Robert Boyd
Back
when I first came to New York in 1982, the Lower East Side still had a
reputation as a dangerous place. It was still the LES of CBGB's, of
druggies and squatters. The Tompkins Square Park riot still lay in the
future. The Lower East Side was the home of radical art spaces like ABC no Rio. But a lot has happened in 30 years. The neighborhood feels pretty gentrified. And it is full
of art galleries. The art gallery density is not quite equal to that in
Chelsea, but it's close. After a day hanging out with DC and LM mostly in Chelsea and in the West Village,
I wanted to explore the LES. I decided I'd walk over to the New Museum
on Bowery then meander south to Basketball City, where the NADA Art Fair
was. I would check out whatever galleries I encountered along the way.
The
New Museum was founded by Marcia Tucker in 1977 in SoHo. Tucker had
been a curator at the Whitney until she was fired for putting on an
exhibit by Richard Tuttle which was not well-received. She admirably
said fuck it, I'll start my own museum. She started the New Museum in
1977 and ran it for 22 years. There is a long interview with her here, and I recommend her autobiography A Short Life of Trouble: Forty Years in the New York Art World.
Once the scrappy underdog of a museum in pre-gentrified Soho, it is now
an institution in the post-gentrified LES that has garnered a good deal
of controversy not because of the cutting edge art it shows but because of its exhibition practices.
The New Museum at night
The museum was showing NYC 1993: Experimental Jet Set, Trash and No Star,
which was kind of a nostalgia show. All the art was made and/or shown
in New York in 1993. The title of course comes from the Sonic Youth
album that came out that year. In 1993, I was living in Seattle and
Portland. I was aware of a few of the artists who were in this show, but
not most. (Since then I've encountered them frequently enough--and some
of the pieces in the show were already pretty well-known.) The museum
itself is arranged very oddly--it's like a tall skinny ziggurat, with
the upper galleries smaller than the ones below. So to see the show, you
have to travel from floor to floor repeatedly. I started at the top and
worked my way down.
Felix Gonzalez-Torres
So Felix Gonzalez-Torres had a tall narrow room of his own.

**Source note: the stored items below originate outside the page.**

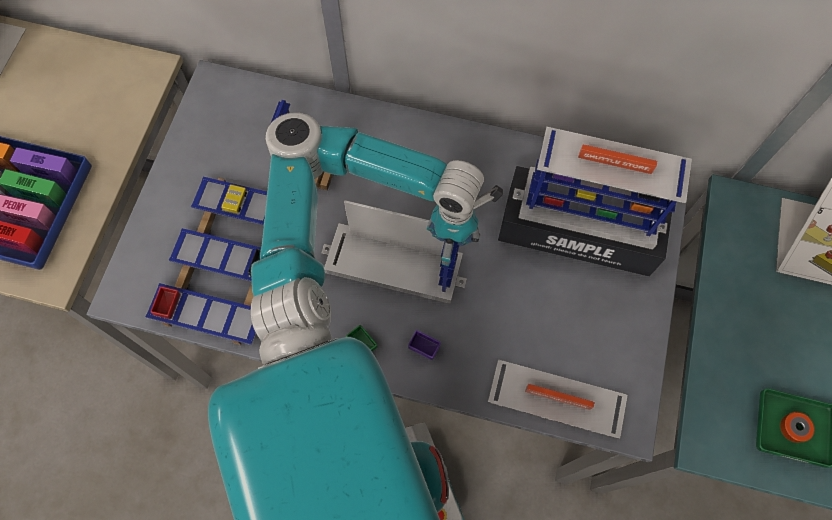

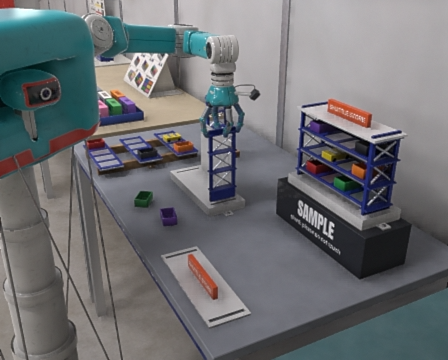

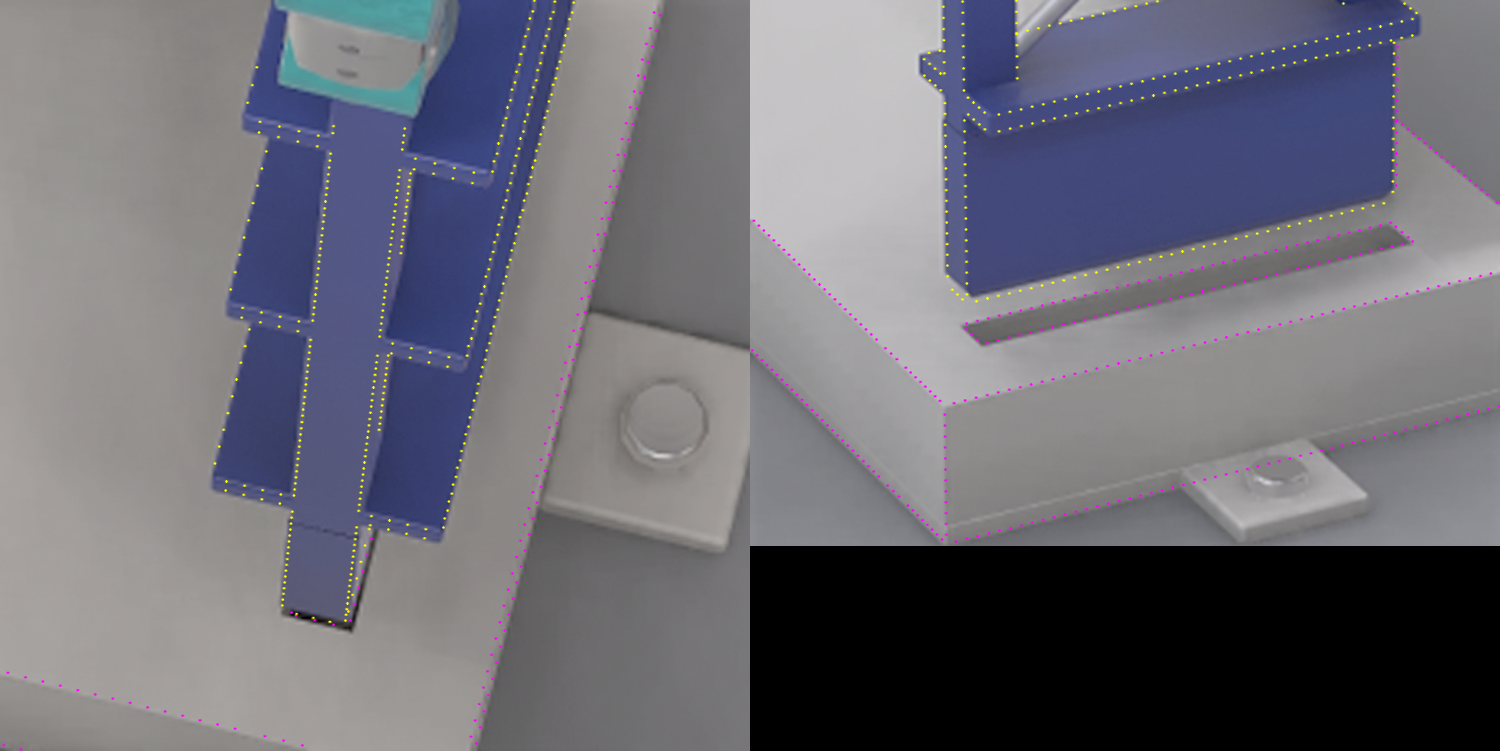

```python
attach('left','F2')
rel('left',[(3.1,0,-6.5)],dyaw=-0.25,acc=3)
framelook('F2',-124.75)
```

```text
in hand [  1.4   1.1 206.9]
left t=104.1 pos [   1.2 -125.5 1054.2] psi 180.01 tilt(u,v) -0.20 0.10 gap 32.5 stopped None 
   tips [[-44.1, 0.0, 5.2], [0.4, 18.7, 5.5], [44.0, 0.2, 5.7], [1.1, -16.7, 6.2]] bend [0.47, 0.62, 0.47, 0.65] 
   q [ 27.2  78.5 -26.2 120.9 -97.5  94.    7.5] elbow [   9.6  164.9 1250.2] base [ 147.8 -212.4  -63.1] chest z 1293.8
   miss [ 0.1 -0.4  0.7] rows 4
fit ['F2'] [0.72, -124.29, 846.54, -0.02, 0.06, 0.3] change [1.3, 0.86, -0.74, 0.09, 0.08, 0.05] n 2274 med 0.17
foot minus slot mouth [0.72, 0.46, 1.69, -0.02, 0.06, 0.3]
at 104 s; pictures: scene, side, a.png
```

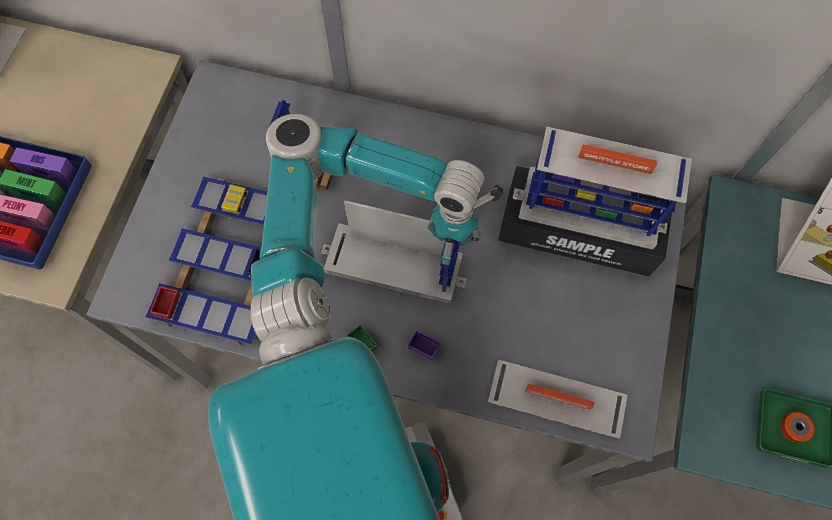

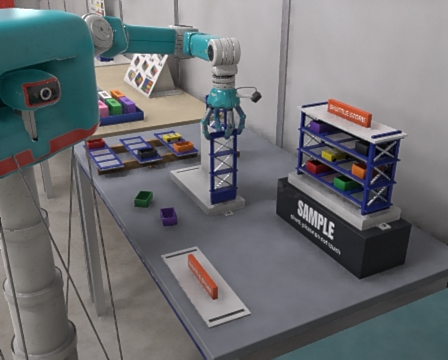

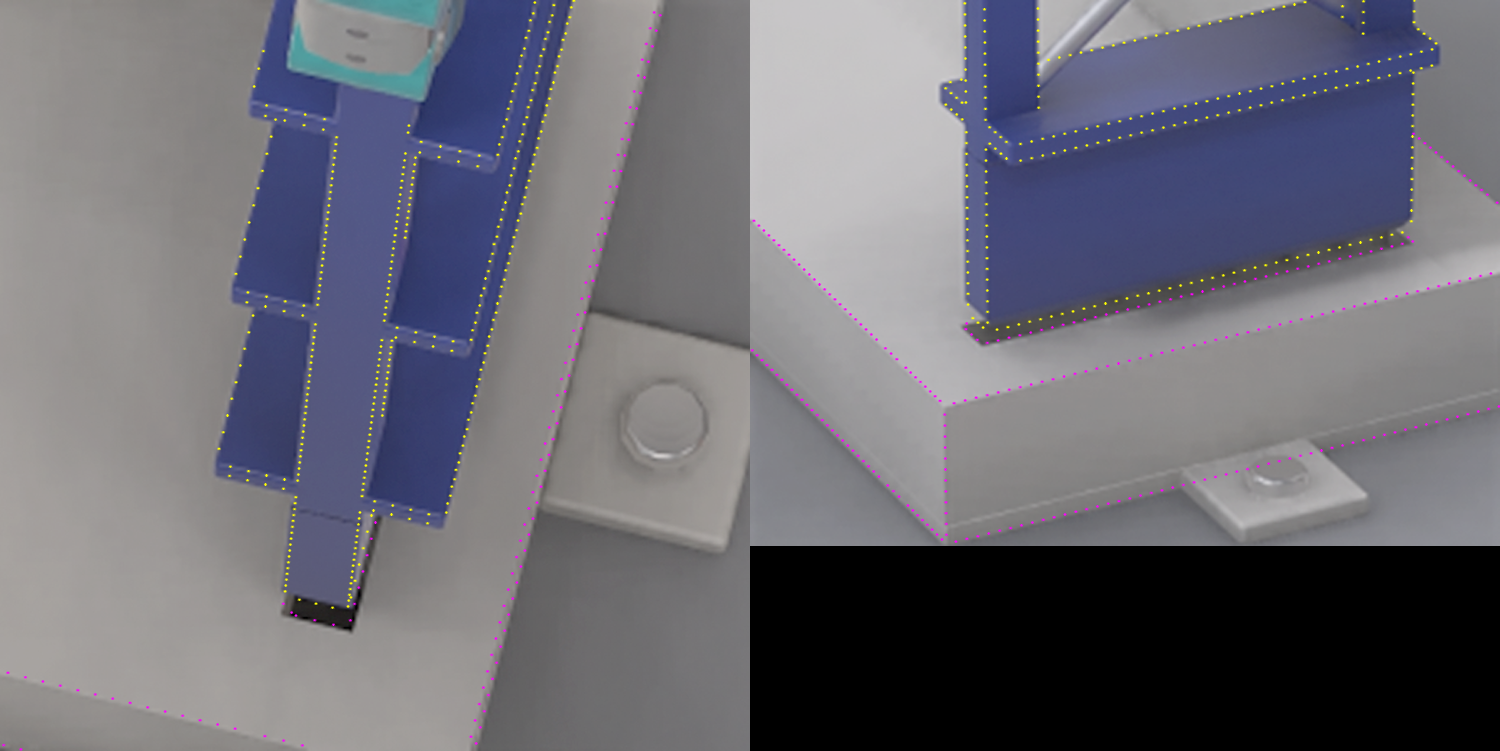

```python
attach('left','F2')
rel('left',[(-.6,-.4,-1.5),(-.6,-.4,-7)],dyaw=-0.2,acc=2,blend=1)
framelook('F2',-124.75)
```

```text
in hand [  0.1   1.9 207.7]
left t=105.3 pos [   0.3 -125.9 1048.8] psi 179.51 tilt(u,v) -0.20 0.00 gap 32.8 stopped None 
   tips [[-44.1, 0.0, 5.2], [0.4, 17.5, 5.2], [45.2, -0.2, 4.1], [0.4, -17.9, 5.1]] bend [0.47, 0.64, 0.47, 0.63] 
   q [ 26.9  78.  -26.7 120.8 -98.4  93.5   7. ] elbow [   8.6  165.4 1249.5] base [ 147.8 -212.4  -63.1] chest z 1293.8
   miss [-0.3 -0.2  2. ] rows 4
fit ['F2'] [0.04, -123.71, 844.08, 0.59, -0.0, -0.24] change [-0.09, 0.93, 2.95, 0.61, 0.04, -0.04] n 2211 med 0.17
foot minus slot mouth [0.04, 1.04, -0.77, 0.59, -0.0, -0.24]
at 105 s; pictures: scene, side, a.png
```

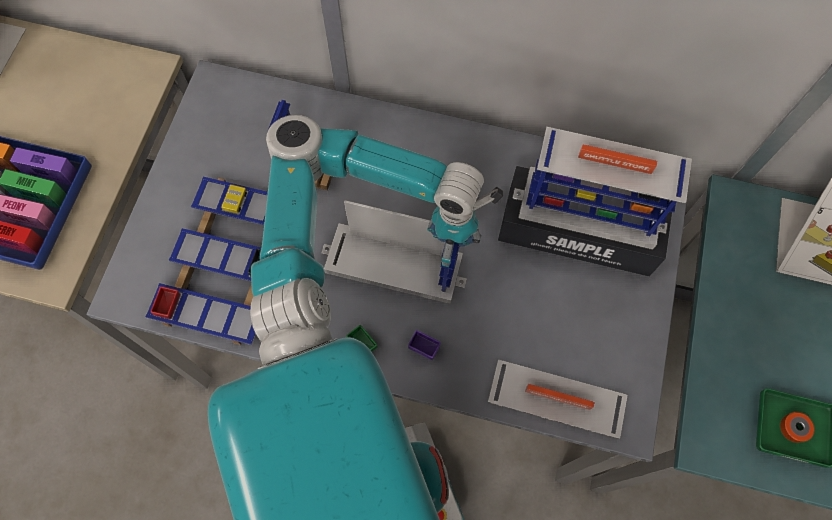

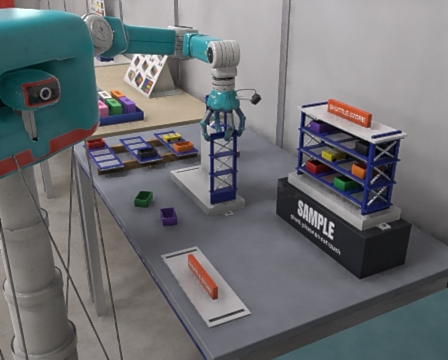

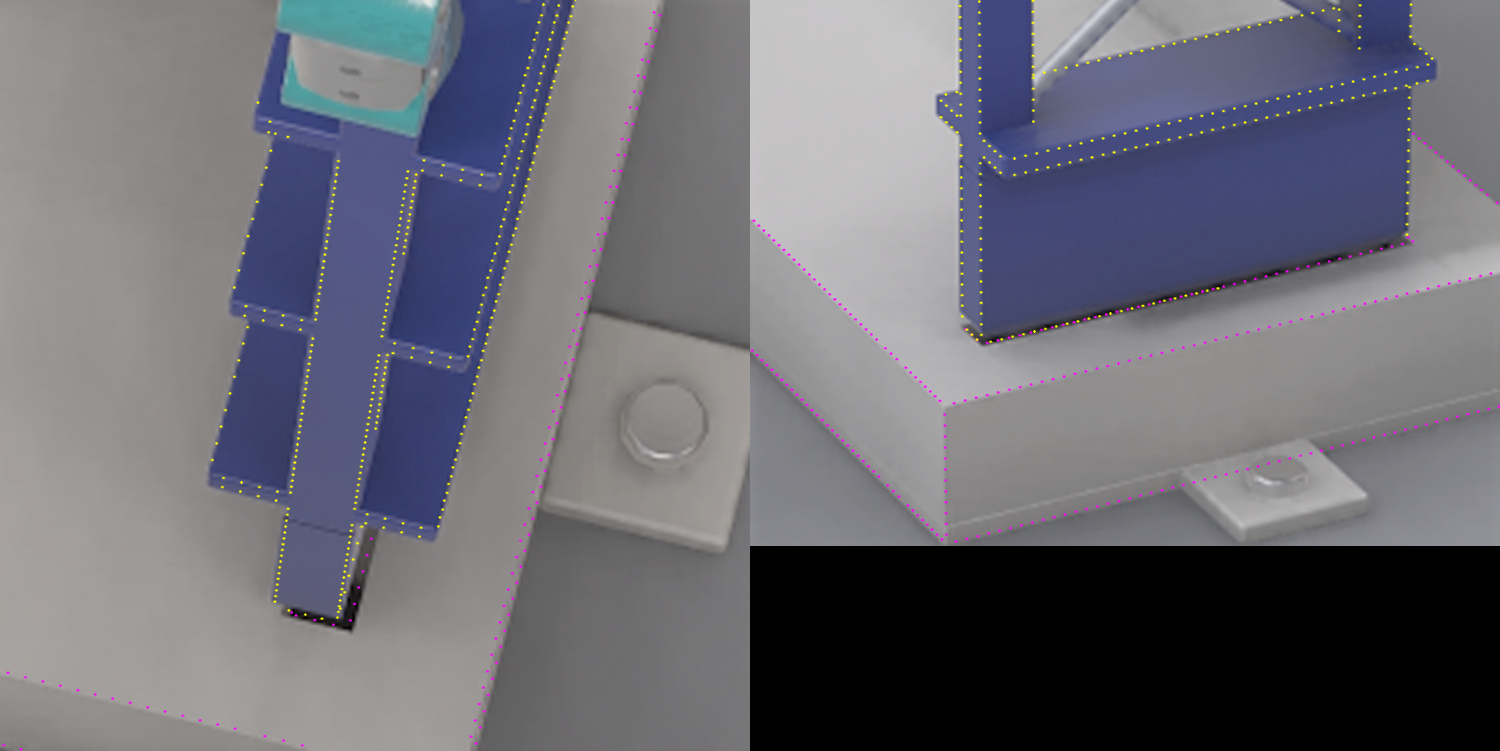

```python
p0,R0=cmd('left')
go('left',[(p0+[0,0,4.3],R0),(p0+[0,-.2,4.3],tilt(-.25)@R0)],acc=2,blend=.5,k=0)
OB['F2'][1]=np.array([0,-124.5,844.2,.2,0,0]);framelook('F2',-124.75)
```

Charles Ray, Family Romance, 1992-93, painted fiberglass and synthetic hair
Janine Antoni, Lick and Lather, 1993, chocolate and soap
Matthew Barney, Drawing Restraint 7, 1993, three video monitors and video
Kiki Smith, Virgin Mary, 1992, cast bronze
Mike Kelley, Garbage Drawing (not sure which number it is), 1988, acrylic on paper
Nicole Eisenman, Hanging Birth, 1993, oil on canvas
Paul McCarthy, Cultural Gothic, 1992, Metal, motors, fiberglass, clothing, compressor, urethane rubber and stuffed goat
I had see Helter Skelter at MOCA in Los Angeles in 1992, which included several of the artists in Experimental Jet Set, Trash and No Star--Paul
McCarthy, Mike Kelley and Charles Ray. On one hand, you could divide
the work between art that was primarily conceptual and art that was less
so, but you could also see it as divided between art that has a certain
shock value (or that at least was intended to freak you out in some
way) and art that didn't try to operate on that level. Nicole Eisenman,
Paul McCarthy and Charles Ray weren't trying to give you warm snuggley
feelings nor were they about putting you in a contemplative state. I
like their work a lot, but if an animatronic statue of a little boy
fucking a goat didn't cause riots, you wonder if anything in the world
of contemporary art could.
The men's bathroom at the New Museum
I
was worried that if someone walked in as I photographed the men's
bathroom at the New Museum that I'd be arrested (or at least ejected). I
felt a little pervy hanging around until the bathroom was empty. But it
was worth it to get this photo--this is the most insane public restroom
I've ever seen.
New Museum selfie
The elevators are completely chromed. I suspect they have been the site of thousands of selfies.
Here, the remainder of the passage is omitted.